Говорит Ленинград - страница 32



Надо написать – смутно вырисовывается нечто вроде поэмы – лирически-балладный цикл «Ленинградцы» – о той самой человеческой эстафете.

Много о чем надо написать и записывать. О Мэри Рид, сестре Джона Рида, умирающей от голода (кое-чем поддерживаем с Юркой, и он старается устроить ее в стационар). О 55-м – вручении гвардейского знамени – бедное торжество на фронте, находящемся в черте города (цикл или стихотворение – «Ленинград – фронт»). О ленинградских детях, романсы и песни. Да, да, надо работать, надо войти в быт города. Я на своей верхотуре, в комнате теплой и светлой и полной еды, – оторвалась от города, от людей, стала эгоистичной и самовлюбленной. Я не считаю стыдом, что упиваюсь сейчас «личной жизнью», но уж хватит, надо что-то делать. Тот восторг, та настоящая человеческая радость, с которой реагируют люди на «Февральский дневник», – ко многому обязывает меня.

Блокаде конца не видно. Пока я тут – немцы дважды атаковали город, но безуспешно. Все уже как-то притерпелись к тому, что фронт начинается на улице Стачек, 100, а за больницей Фореля – немецкая зона! Умирает меньше народа – слишком уж много умерло. Да, умерла Маулишка и Лидия Николаевна. Это очень ударило меня. Какая я скотина, что не позвонила ей в январе… Верно, я ничем не могла бы помочь тогда, – они умерли в те же дни, в те чудовищные январские дни, когда и Коля. О, как больно, как хочется исправить это – прийти на ту квартиру, сказать ей: «Маулишка, да что ты? Ну же, вставай, живи!» Я дружила с ней с 30-го года, и она была верной моей подругой. Ах, боже мой.
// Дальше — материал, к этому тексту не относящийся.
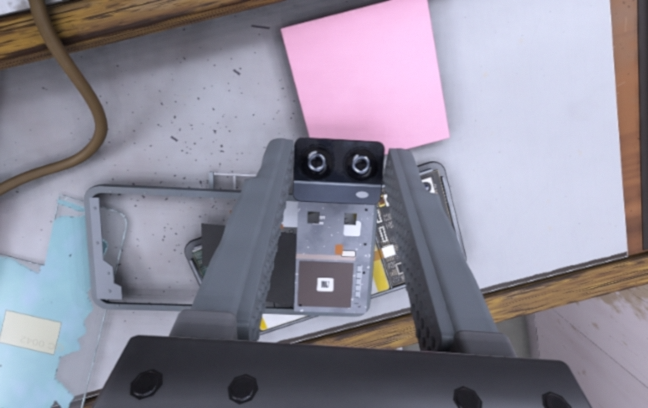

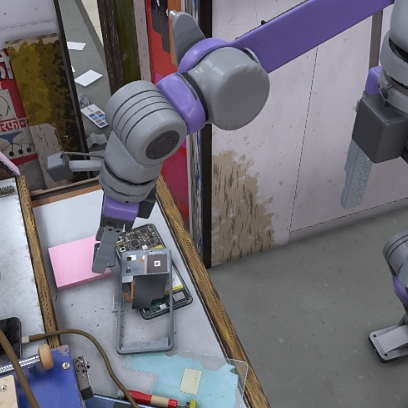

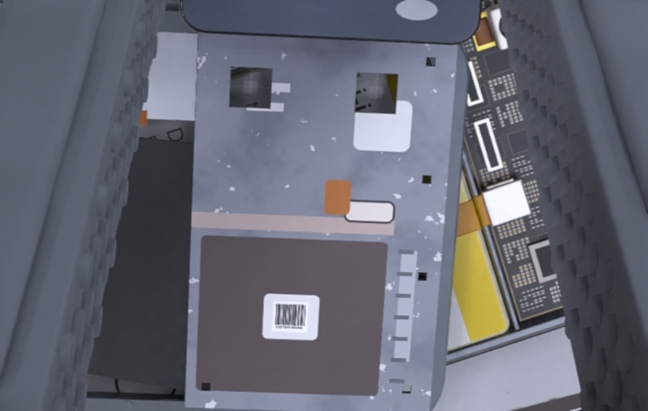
Юрка спит и храпит ужасно. Вчера, до 8 ч. утра, – опять страшнейшее объяснение… «Ты пойми, что это вовсе не сцена ревности», – говорил он мне, а это была классическая сцена ревности, и пошлейшая притом, но он так молод сердцем и так рационалистичен, что сам не понимает этого. Были у нас Фадеев, Тишка, Прокофьев, – пили, я совершенно невинно повертела хвостом перед Сашкой Прокофьевым – отнюдь не больше того, как обычно с ним – человеком, глубочайшим образом безразличным мне и знакомым свыше 10 лет. То есть более общего, что ли, кокетства, нельзя и придумать. Тем не менее Юра поднял это, плюс звонки одного торпедника – на небывало принципиальную высоту – «ты оскорбляла меня весь вечер, ты разогревала Прокофьева, ты зазывала торпедника, ты показала, что ничуть не дорожишь нашей любовью» – и т. д. Дурачок, дурачок! Он и не подозревает, какая огромная, изумляющая меня самое – его победа то, что я смеюсь с ним целыми днями, как ласкаю его с искреннейшей ненасытностью. Мучительная и любимейшая Колина тень останавливается. Я по-настоящему целыми днями счастлива бываю и обмираю от влюбленности в Юрку, – а он строит какие-то вавилонские башни на трепотне с Сашкой. Знал бы он, как это мне все равно, что это лишь – тоска… Но вчера мне было очень плохо. Сашка упился и стал безобразно грубить и лезть. Юрка наговорил мне несправедливо-обидных вещей – зря, зря. Я с отчаянием почувствовала себя абсолютно одинокой, – ничего подобного не допустил бы Коля, понимая, что всё – ничто по сравнению с любовью к нему, что всё не более, чем ничего не значащее кокетство.

Ну, при Юрке хвостом не повертишь! Крут, что и говорить. Он так натянет удила, что весь рот в крови будет. Хозяин, поглотитель, собственник. Отчасти (вот баба!) это мне нравится, что свидетельствует о том, что любит крепко, по-настоящему. Но, м. б., это нравится, пока свежо? Ведь если такие беседы, с таким криком будут практиковаться, если он собирается так контролировать все мои (чисто внешние) знакомства, – то что же это будет? Как говорится – извиняюсь, я к курям не присужденная! Мне действительно никого, кроме него, сейчас не надо, и игра ничуть не есть для меня самоцель, но ведь от таких пустяков он может пойти и дальше, и дело дойдет просто до домостроя, а это уже – тоска и одиночество.